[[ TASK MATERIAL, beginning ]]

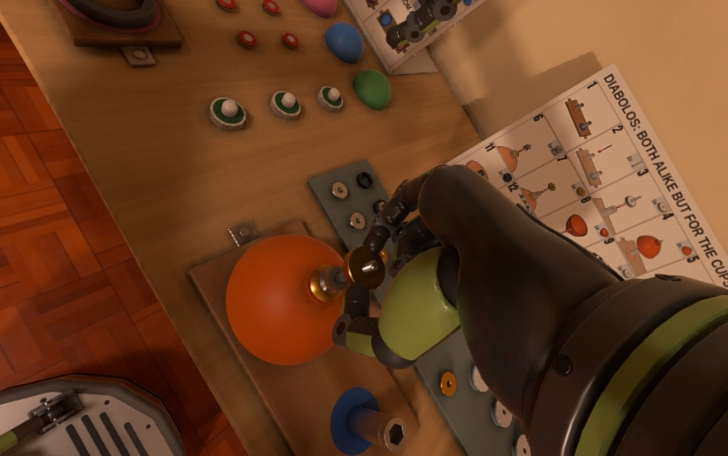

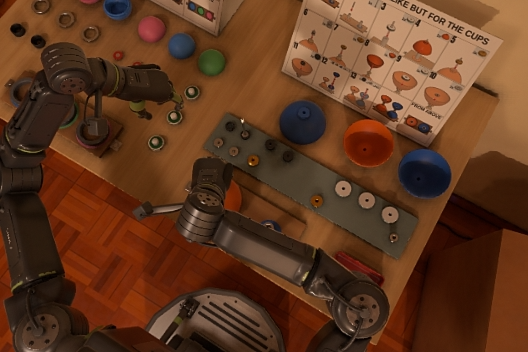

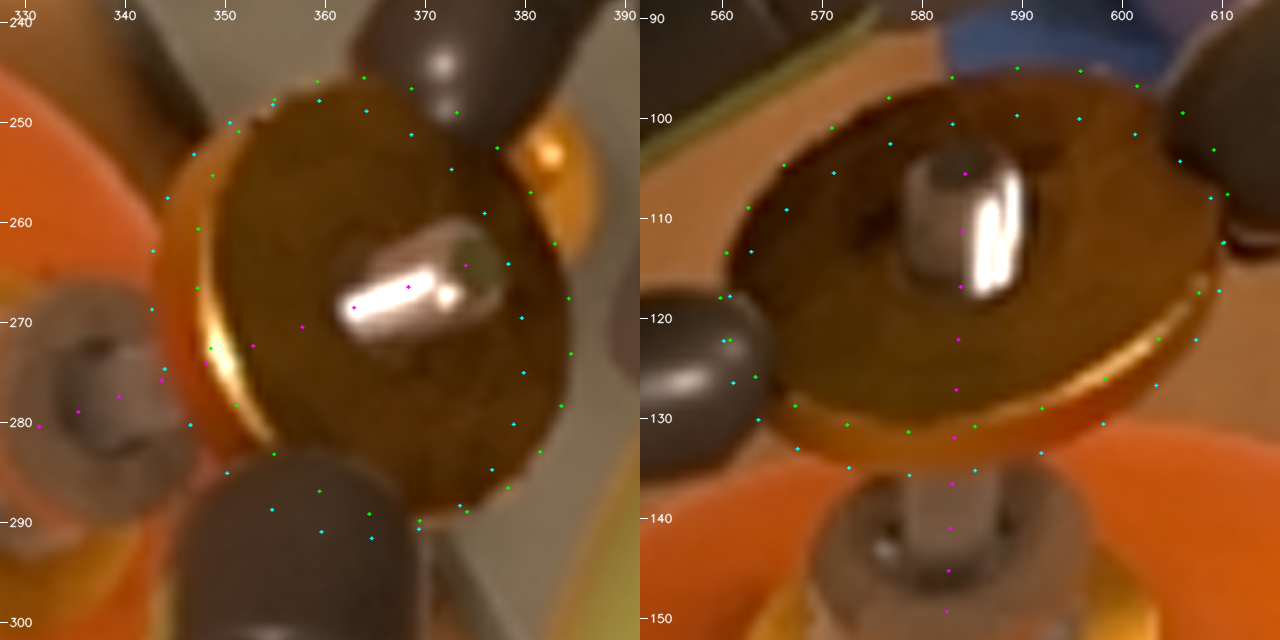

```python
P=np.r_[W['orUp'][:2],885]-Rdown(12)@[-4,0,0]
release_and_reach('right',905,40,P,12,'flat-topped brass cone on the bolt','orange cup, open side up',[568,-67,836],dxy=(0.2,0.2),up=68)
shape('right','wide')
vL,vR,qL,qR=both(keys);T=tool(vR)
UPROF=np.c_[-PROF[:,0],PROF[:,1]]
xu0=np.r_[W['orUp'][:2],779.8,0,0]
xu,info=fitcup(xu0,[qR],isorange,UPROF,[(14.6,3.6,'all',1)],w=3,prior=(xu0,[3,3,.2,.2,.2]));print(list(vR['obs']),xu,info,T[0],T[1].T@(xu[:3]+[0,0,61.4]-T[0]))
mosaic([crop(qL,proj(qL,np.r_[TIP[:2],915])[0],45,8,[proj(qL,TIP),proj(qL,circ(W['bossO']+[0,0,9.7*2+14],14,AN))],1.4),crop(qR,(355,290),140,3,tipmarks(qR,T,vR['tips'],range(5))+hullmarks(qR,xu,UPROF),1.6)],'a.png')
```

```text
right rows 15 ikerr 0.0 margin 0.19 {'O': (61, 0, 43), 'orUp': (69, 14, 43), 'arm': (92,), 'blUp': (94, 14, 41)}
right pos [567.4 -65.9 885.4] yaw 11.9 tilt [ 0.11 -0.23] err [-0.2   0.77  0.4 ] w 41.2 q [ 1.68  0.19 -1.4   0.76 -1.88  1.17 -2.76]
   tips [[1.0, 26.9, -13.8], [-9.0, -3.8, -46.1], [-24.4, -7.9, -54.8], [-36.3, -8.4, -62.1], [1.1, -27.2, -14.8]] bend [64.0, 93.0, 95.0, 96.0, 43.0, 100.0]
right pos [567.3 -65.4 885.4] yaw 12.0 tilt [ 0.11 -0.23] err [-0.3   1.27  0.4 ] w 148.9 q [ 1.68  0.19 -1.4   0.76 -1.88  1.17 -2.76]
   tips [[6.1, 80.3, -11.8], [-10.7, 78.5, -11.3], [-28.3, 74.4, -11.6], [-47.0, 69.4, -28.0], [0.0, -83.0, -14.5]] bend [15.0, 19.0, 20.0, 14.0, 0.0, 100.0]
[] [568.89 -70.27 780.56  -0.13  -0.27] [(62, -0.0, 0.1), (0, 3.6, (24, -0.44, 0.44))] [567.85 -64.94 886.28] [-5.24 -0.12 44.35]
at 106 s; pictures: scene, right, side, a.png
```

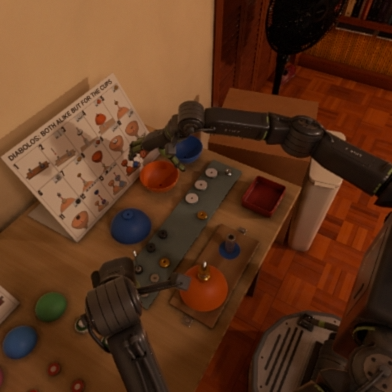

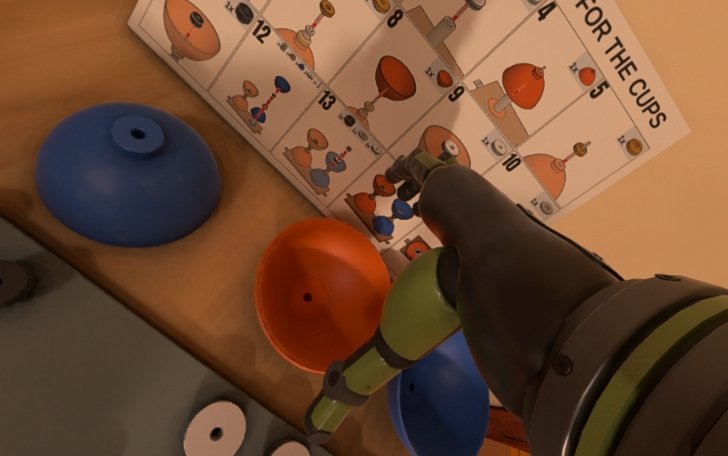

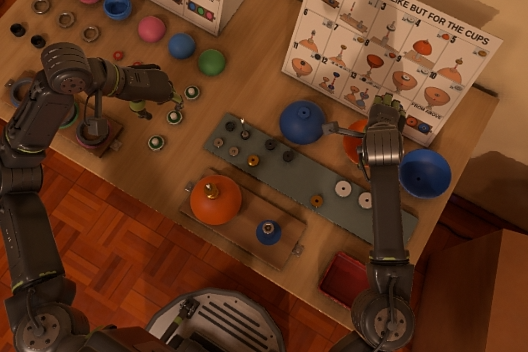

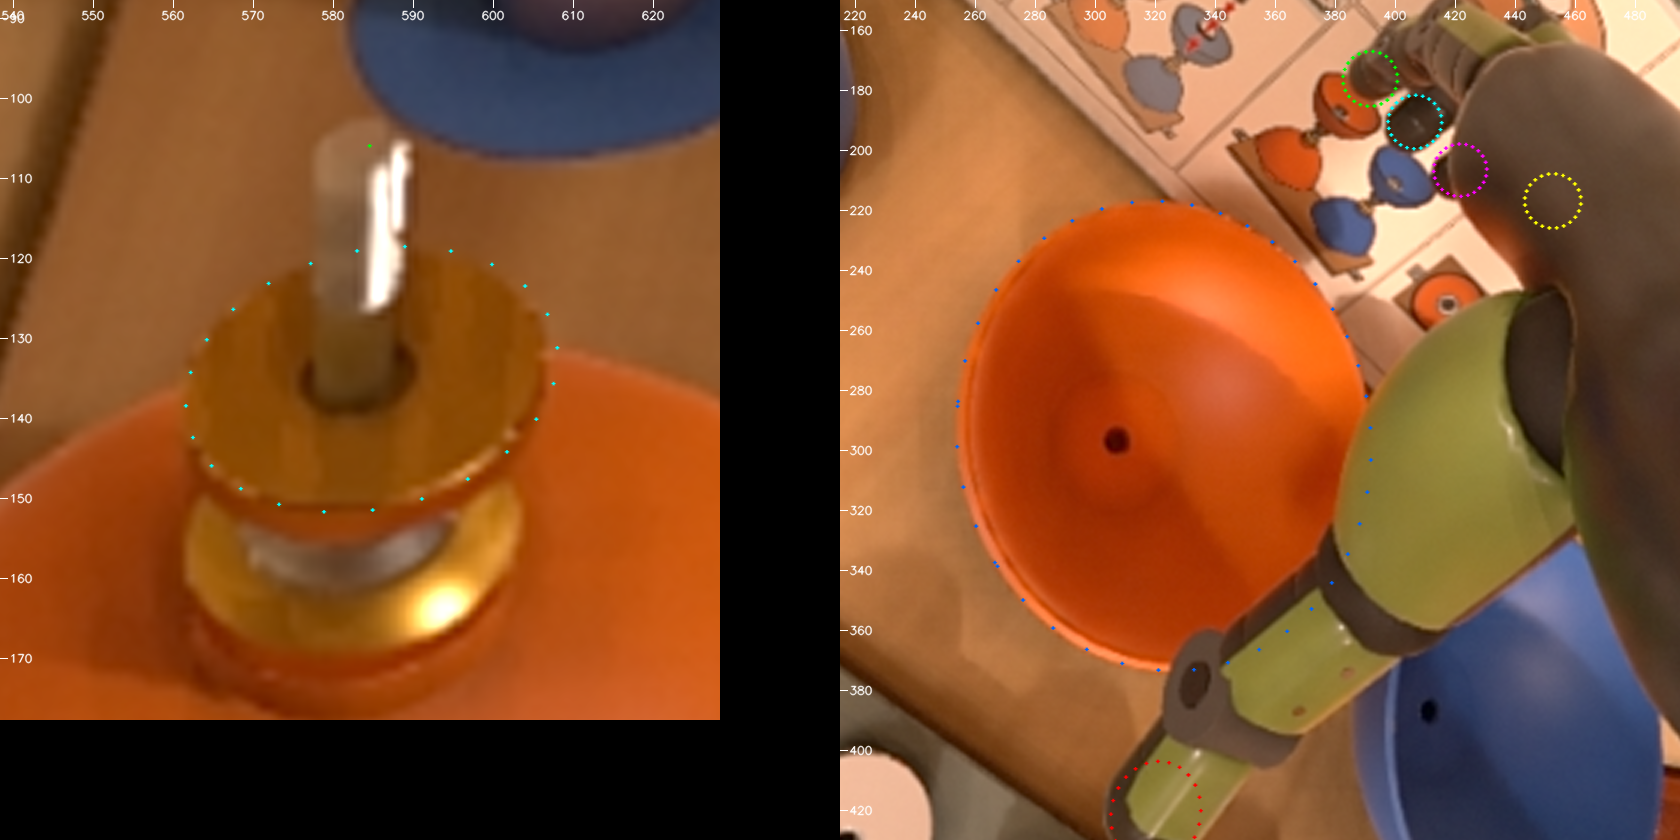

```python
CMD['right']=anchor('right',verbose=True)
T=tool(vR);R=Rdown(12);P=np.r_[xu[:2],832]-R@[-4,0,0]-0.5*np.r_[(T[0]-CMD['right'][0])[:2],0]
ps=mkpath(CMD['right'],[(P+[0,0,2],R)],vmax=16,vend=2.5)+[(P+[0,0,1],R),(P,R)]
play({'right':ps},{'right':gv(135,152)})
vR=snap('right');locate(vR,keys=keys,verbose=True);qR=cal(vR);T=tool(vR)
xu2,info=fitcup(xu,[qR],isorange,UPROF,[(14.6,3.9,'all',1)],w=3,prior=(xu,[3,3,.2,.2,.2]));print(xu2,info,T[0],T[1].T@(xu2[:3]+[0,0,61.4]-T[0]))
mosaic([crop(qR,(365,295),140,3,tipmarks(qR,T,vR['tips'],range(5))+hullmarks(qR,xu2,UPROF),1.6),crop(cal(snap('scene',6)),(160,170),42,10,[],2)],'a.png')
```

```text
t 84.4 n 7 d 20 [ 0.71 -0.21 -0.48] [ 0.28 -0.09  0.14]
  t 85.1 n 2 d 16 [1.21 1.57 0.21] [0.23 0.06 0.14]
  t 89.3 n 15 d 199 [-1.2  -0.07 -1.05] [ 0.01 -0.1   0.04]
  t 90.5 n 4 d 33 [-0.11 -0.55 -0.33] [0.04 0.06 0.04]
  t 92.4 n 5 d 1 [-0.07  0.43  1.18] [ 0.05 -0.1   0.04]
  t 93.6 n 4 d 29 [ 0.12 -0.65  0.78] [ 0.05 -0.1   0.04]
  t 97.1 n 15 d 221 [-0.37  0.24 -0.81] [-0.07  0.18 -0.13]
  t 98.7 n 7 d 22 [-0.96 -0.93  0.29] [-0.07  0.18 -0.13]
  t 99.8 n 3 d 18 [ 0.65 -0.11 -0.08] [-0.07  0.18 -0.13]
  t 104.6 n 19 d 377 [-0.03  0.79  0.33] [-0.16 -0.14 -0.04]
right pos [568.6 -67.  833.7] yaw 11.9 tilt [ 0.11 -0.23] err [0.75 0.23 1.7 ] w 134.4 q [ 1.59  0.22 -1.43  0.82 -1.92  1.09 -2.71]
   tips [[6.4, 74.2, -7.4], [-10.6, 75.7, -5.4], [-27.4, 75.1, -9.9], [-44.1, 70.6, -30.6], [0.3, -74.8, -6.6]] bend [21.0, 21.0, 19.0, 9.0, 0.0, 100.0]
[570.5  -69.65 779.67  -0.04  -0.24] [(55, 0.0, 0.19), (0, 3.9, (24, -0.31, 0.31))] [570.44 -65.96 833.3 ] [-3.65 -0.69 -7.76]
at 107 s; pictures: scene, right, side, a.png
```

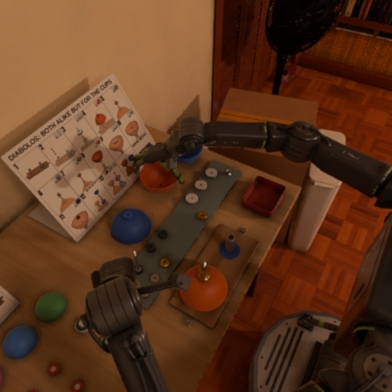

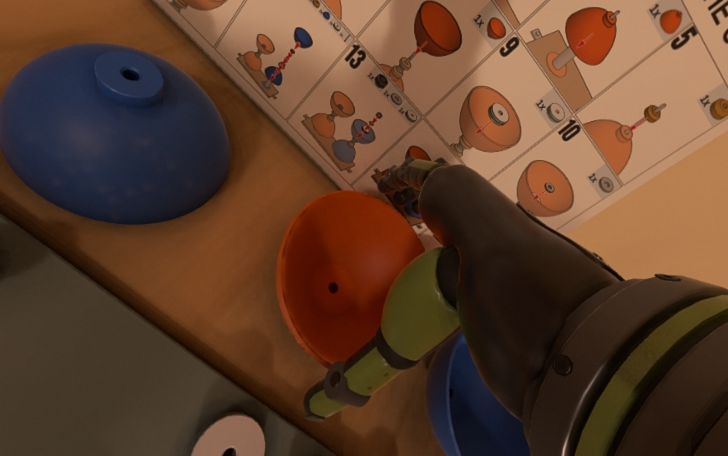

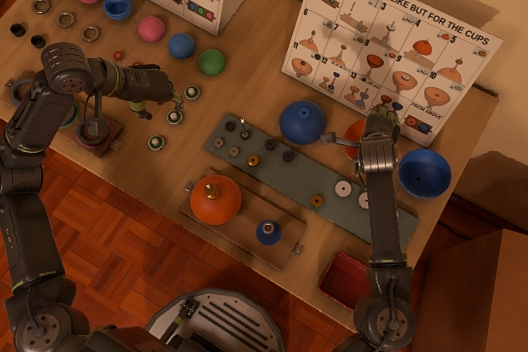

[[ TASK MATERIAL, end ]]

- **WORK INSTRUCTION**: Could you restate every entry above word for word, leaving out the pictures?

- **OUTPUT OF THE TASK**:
```python
P=np.r_[W['orUp'][:2],885]-Rdown(12)@[-4,0,0]
release_and_reach('right',905,40,P,12,'flat-topped brass cone on the bolt','orange cup, open side up',[568,-67,836],dxy=(0.2,0.2),up=68)
shape('right','wide')
vL,vR,qL,qR=both(keys);T=tool(vR)
UPROF=np.c_[-PROF[:,0],PROF[:,1]]
xu0=np.r_[W['orUp'][:2],779.8,0,0]
xu,info=fitcup(xu0,[qR],isorange,UPROF,[(14.6,3.6,'all',1)],w=3,prior=(xu0,[3,3,.2,.2,.2]));print(list(vR['obs']),xu,info,T[0],T[1].T@(xu[:3]+[0,0,61.4]-T[0]))
mosaic([crop(qL,proj(qL,np.r_[TIP[:2],915])[0],45,8,[proj(qL,TIP),proj(qL,circ(W['bossO']+[0,0,9.7*2+14],14,AN))],1.4),crop(qR,(355,290),140,3,tipmarks(qR,T,vR['tips'],range(5))+hullmarks(qR,xu,UPROF),1.6)],'a.png')
```

```text
right rows 15 ikerr 0.0 margin 0.19 {'O': (61, 0, 43), 'orUp': (69, 14, 43), 'arm': (92,), 'blUp': (94, 14, 41)}
right pos [567.4 -65.9 885.4] yaw 11.9 tilt [ 0.11 -0.23] err [-0.2   0.77  0.4 ] w 41.2 q [ 1.68  0.19 -1.4   0.76 -1.88  1.17 -2.76]
   tips [[1.0, 26.9, -13.8], [-9.0, -3.8, -46.1], [-24.4, -7.9, -54.8], [-36.3, -8.4, -62.1], [1.1, -27.2, -14.8]] bend [64.0, 93.0, 95.0, 96.0, 43.0, 100.0]
right pos [567.3 -65.4 885.4] yaw 12.0 tilt [ 0.11 -0.23] err [-0.3   1.27  0.4 ] w 148.9 q [ 1.68  0.19 -1.4   0.76 -1.88  1.17 -2.76]
   tips [[6.1, 80.3, -11.8], [-10.7, 78.5, -11.3], [-28.3, 74.4, -11.6], [-47.0, 69.4, -28.0], [0.0, -83.0, -14.5]] bend [15.0, 19.0, 20.0, 14.0, 0.0, 100.0]
[] [568.89 -70.27 780.56  -0.13  -0.27] [(62, -0.0, 0.1), (0, 3.6, (24, -0.44, 0.44))] [567.85 -64.94 886.28] [-5.24 -0.12 44.35]
at 106 s; pictures: scene, right, side, a.png
```





```python
CMD['right']=anchor('right',verbose=True)
T=tool(vR);R=Rdown(12);P=np.r_[xu[:2],832]-R@[-4,0,0]-0.5*np.r_[(T[0]-CMD['right'][0])[:2],0]
ps=mkpath(CMD['right'],[(P+[0,0,2],R)],vmax=16,vend=2.5)+[(P+[0,0,1],R),(P,R)]
play({'right':ps},{'right':gv(135,152)})
vR=snap('right');locate(vR,keys=keys,verbose=True);qR=cal(vR);T=tool(vR)
xu2,info=fitcup(xu,[qR],isorange,UPROF,[(14.6,3.9,'all',1)],w=3,prior=(xu,[3,3,.2,.2,.2]));print(xu2,info,T[0],T[1].T@(xu2[:3]+[0,0,61.4]-T[0]))
mosaic([crop(qR,(365,295),140,3,tipmarks(qR,T,vR['tips'],range(5))+hullmarks(qR,xu2,UPROF),1.6),crop(cal(snap('scene',6)),(160,170),42,10,[],2)],'a.png')
```

```text
t 84.4 n 7 d 20 [ 0.71 -0.21 -0.48] [ 0.28 -0.09  0.14]
  t 85.1 n 2 d 16 [1.21 1.57 0.21] [0.23 0.06 0.14]
  t 89.3 n 15 d 199 [-1.2  -0.07 -1.05] [ 0.01 -0.1   0.04]
  t 90.5 n 4 d 33 [-0.11 -0.55 -0.33] [0.04 0.06 0.04]
  t 92.4 n 5 d 1 [-0.07  0.43  1.18] [ 0.05 -0.1   0.04]
  t 93.6 n 4 d 29 [ 0.12 -0.65  0.78] [ 0.05 -0.1   0.04]
  t 97.1 n 15 d 221 [-0.37  0.24 -0.81] [-0.07  0.18 -0.13]
  t 98.7 n 7 d 22 [-0.96 -0.93  0.29] [-0.07  0.18 -0.13]
  t 99.8 n 3 d 18 [ 0.65 -0.11 -0.08] [-0.07  0.18 -0.13]
  t 104.6 n 19 d 377 [-0.03  0.79  0.33] [-0.16 -0.14 -0.04]
right pos [568.6 -67.  833.7] yaw 11.9 tilt [ 0.11 -0.23] err [0.75 0.23 1.7 ] w 134.4 q [ 1.59  0.22 -1.43  0.82 -1.92  1.09 -2.71]
   tips [[6.4, 74.2, -7.4], [-10.6, 75.7, -5.4], [-27.4, 75.1, -9.9], [-44.1, 70.6, -30.6], [0.3, -74.8, -6.6]] bend [21.0, 21.0, 19.0, 9.0, 0.0, 100.0]
[570.5  -69.65 779.67  -0.04  -0.24] [(55, 0.0, 0.19), (0, 3.9, (24, -0.31, 0.31))] [570.44 -65.96 833.3 ] [-3.65 -0.69 -7.76]
at 107 s; pictures: scene, right, side, a.png
```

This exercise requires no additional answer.